The Best 11 Spineless Jokes

Following is our collection of funny Spineless jokes. There are some spineless coward jokes no one knows (to tell your friends) and to make you laugh out loud.

Take your time to read those puns and riddles where you ask a question with answers, or where the setup is the punchline. We hope you will find these spineless orthopedic puns funny enough to tell and make people laugh.

Top 10 of the Funniest Spineless Jokes and Puns

Four Surgeons are getting coffee

Four surgeons were taking a coffee break and were discussing their work. The first one said, "I think accountants are the easiest to operate on. Everything inside is numbered".

"I think librarians are the easiest" said the second surgeon. "When you open them up all their organs are alphabetically ordered".

The third surgeon said, "I prefer to operate on electricians. All their organs are color coded".

The fourth one said, "I like to operate on lawyers. They are heartless, spineless, gutless, and their head and their ass are interchangeable."

Four surgeons

Four surgeons sit around discussing their favorite patients.

The first surgeon says, "I like operating on librarians. When you open them up, everything is in alphabetical order".

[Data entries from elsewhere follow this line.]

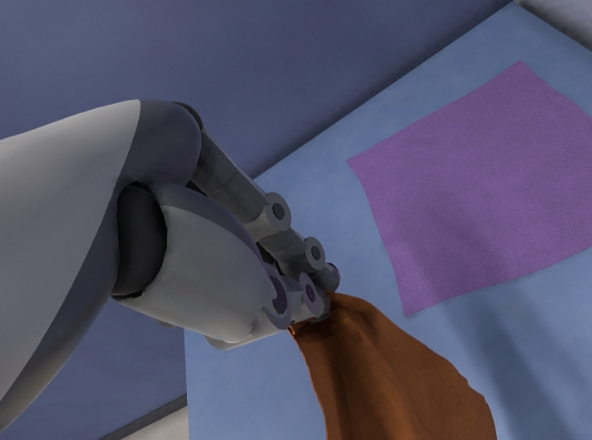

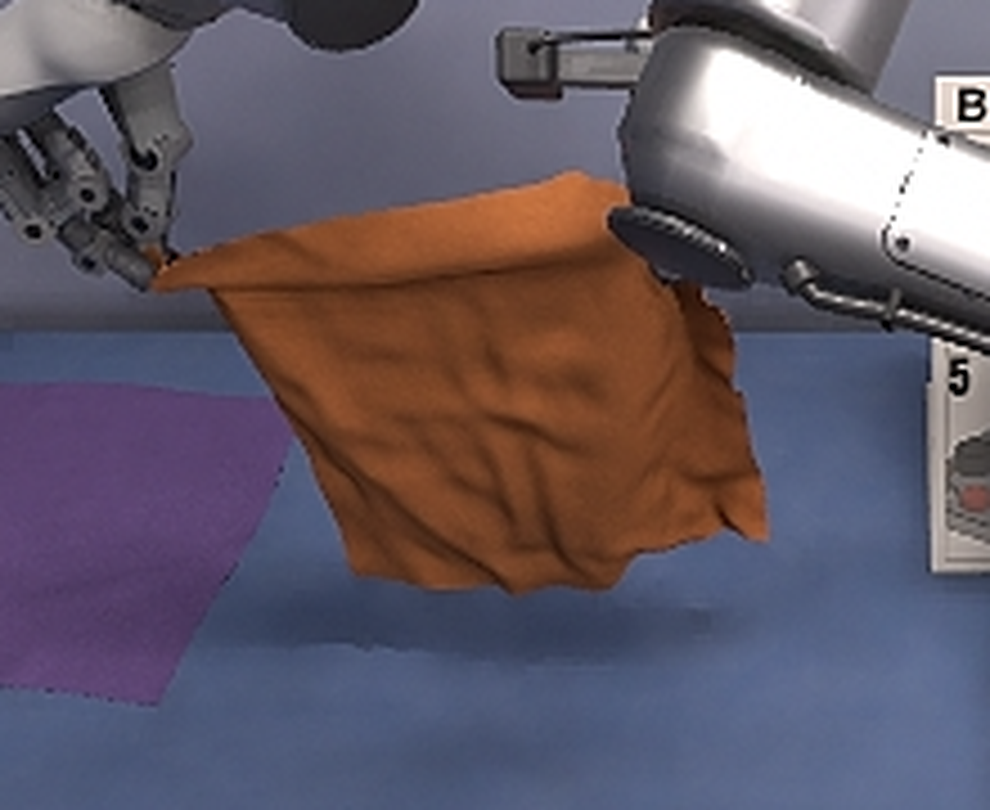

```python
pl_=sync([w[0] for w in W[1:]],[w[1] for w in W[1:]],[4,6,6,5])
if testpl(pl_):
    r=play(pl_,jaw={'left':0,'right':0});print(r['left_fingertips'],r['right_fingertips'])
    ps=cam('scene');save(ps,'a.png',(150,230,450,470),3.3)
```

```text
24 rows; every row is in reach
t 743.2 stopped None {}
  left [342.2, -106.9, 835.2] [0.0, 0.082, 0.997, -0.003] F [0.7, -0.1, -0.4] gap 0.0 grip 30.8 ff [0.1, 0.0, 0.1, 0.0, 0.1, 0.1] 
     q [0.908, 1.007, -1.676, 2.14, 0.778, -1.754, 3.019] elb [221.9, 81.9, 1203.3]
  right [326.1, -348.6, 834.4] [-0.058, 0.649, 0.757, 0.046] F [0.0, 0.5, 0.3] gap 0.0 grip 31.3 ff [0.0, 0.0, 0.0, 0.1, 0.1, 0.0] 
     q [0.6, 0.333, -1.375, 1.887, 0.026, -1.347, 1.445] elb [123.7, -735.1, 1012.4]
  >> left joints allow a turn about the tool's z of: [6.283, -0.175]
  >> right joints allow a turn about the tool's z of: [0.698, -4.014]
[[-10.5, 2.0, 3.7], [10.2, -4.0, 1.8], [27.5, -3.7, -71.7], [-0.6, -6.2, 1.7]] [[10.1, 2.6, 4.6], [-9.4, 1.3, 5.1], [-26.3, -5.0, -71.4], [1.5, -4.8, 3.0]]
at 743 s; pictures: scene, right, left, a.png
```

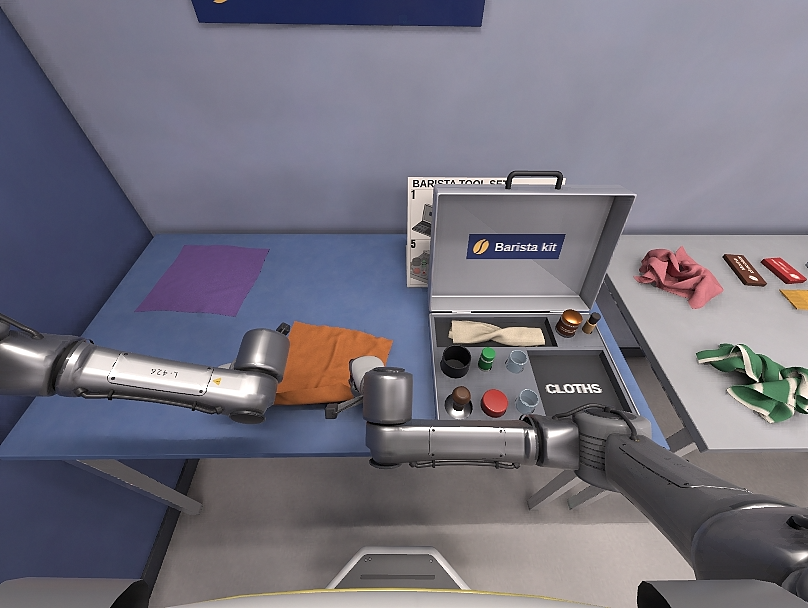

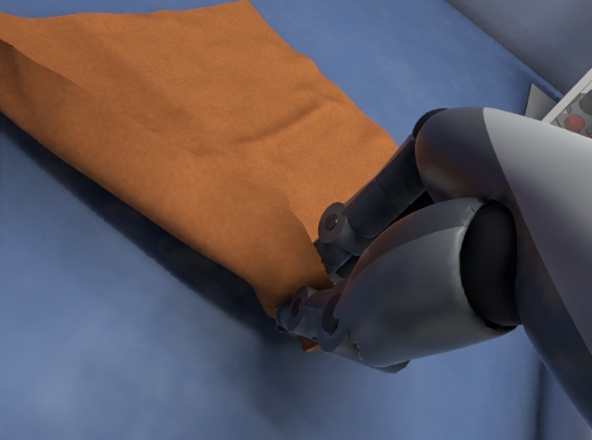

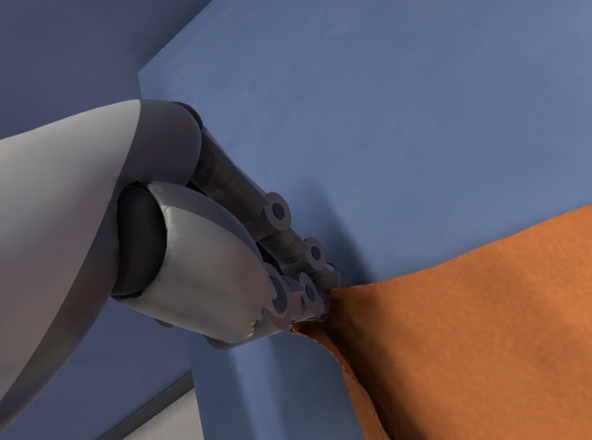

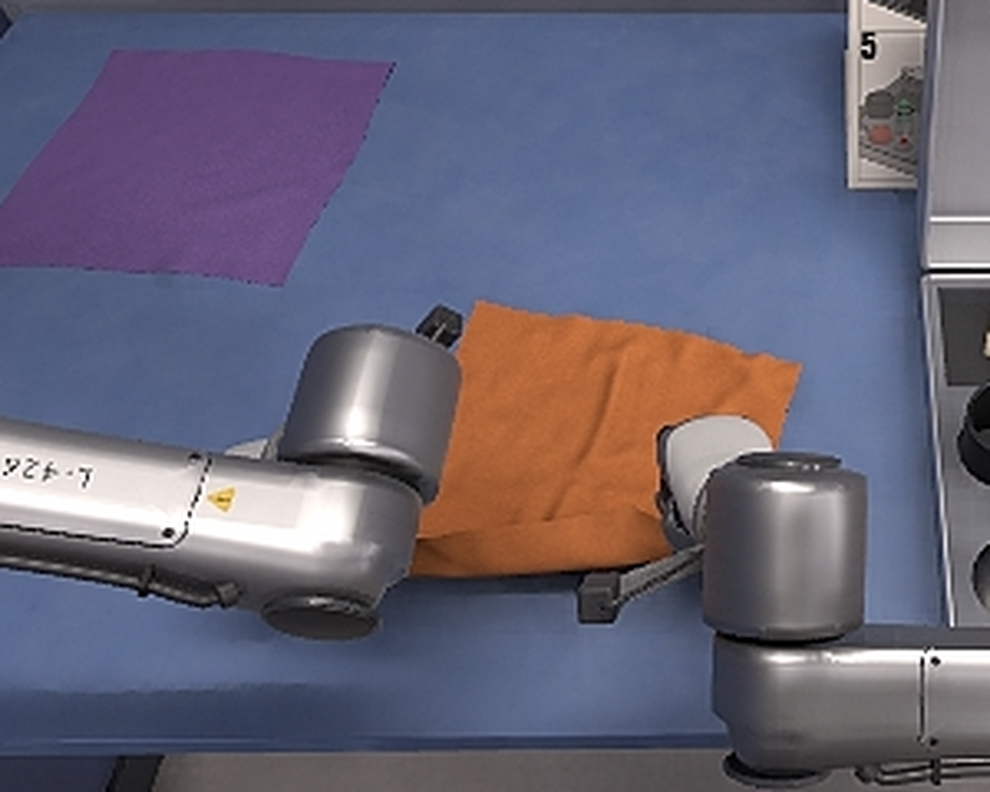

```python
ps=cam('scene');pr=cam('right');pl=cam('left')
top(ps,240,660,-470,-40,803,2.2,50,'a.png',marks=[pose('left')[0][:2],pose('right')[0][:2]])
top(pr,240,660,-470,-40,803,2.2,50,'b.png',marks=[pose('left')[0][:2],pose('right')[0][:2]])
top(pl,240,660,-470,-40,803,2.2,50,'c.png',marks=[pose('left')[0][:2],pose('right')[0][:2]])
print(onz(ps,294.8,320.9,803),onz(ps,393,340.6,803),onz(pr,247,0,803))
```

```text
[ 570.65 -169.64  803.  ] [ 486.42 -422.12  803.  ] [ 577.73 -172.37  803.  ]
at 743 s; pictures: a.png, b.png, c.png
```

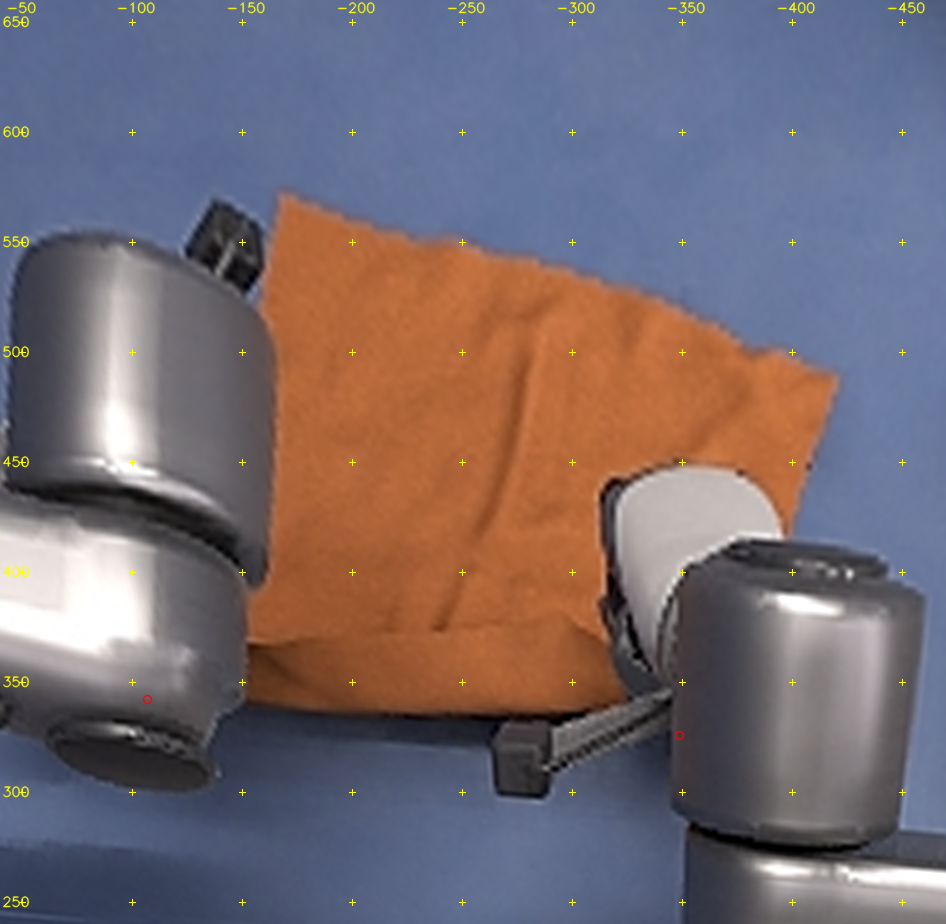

The second surgeon says, "I like operating on accountants. When you open them up, everything is in numerical order".

The third surgeon says, "I like operating on electricians. When you open them up, everything is color coded."

The fourth surgeon says, "I like operating on politicians."

The other three surgeons look at each other in disbelief.

The fourth surgeon continues, "Because they're heartless, gutless, spineless, and the ass and head are interchangeable."

Three Doctors

Three doctors are discussing which types of patients they prefer. Doctor Watson says, ''I prefer librarians. All their organs are alphabetized.'' Doctor Fitzpatrick says, ''I prefer mathematicians. All their organs are numbered.'' Doctor Ahn says, ''I prefer lawyers. They're gutless, heartless, brainless, spineless, and their heads and rear-ends are interchangeable.''

What's the difference between a starfish and Vladimir Putin?

One is brainless, spineless, and impossible to reason with.

The other one is a starfish.

I got your back

You spineless idiot


Why didn't the octopus fight the shark?

Because he was spineless

If being spineless is a crime, sue me!

I think, I'll just plead guilty.

*On a serious note, I'll probably beg you to withdraw charges.*

What's the difference between a jellyfish and a lawyer?

One's a spineless, poisonous blob and the other is a form of sea life.

They say Mitch McConnell is spineless. I disagree.

Snakes definitely have spines.

My surgeon says I'm the easiest patient to work on.

Because I'm gutless, spineless, and my brain and colon are interchangeable.

What do you call a bunch of farm cattle with their vertebrae removed?

A spineless cow herd.

You can explore spineless malpractice reddit one liners, including funnies and gags. Read them and you will understand what jokes are funny? Those of you who have teens can tell them clean spineless suing dad jokes. There are also spineless puns for kids, 5 year olds, boys and girls.


Just think that there are jokes based on truth that can bring down governments, or jokes which make girl laugh. Many of the spineless neckties jokes and puns are jokes supposed to be funny, but some can be offensive. When jokes go too far, are mean or racist, we try to silence them and it will be great if you give us feedback every time when a joke become bullying and inappropriate.

We suggest to use only working spineless wimpy piadas for adults and blagues for friends. Some of the dirty witze and dark jokes are funny, but use them with caution in real life. Try to remember funny jokes you've never heard to tell your friends and will make you laugh.